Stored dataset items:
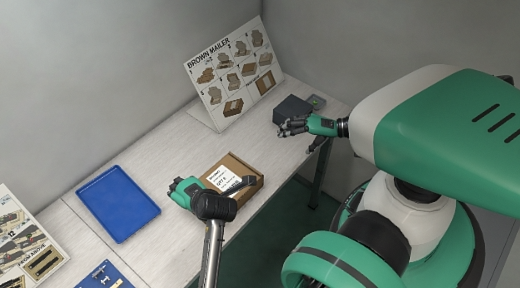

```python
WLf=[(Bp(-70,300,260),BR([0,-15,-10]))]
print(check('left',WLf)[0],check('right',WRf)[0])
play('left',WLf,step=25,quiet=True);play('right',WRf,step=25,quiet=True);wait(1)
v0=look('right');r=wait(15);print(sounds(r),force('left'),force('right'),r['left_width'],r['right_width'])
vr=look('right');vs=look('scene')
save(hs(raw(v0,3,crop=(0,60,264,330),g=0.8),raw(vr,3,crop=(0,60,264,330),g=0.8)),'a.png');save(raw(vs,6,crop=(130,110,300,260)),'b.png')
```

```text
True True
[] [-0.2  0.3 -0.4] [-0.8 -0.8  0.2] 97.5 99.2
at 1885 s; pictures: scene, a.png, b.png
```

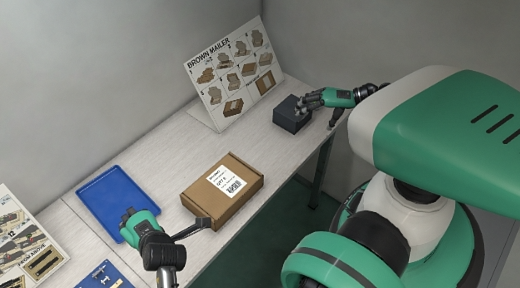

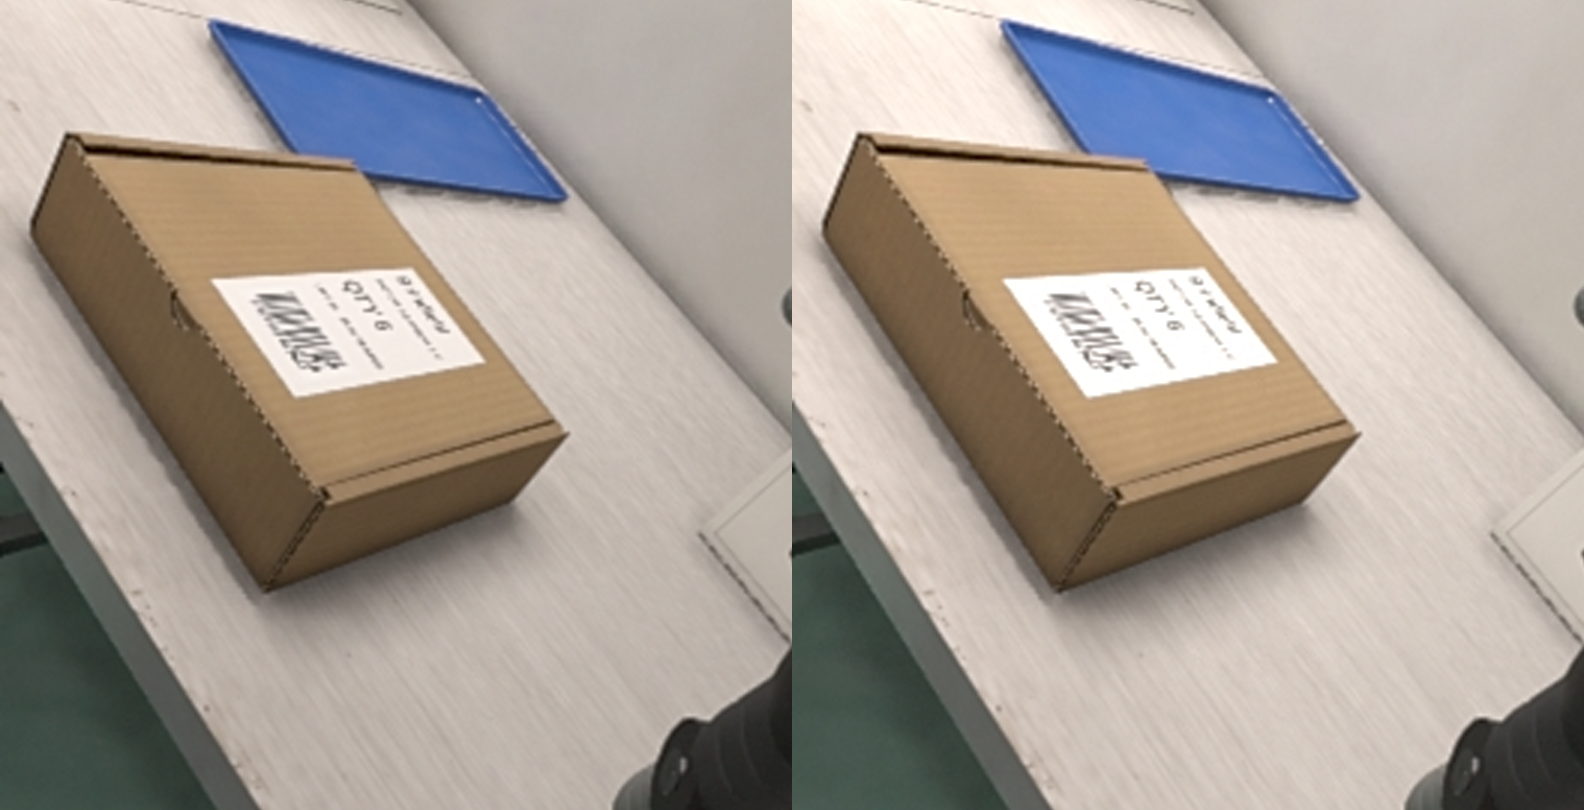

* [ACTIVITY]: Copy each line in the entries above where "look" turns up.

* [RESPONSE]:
v0=look('right');r=wait(15);print(sounds(r),force('left'),force('right'),r['left_width'],r['right_width'])
vr=look('right');vs=look('scene')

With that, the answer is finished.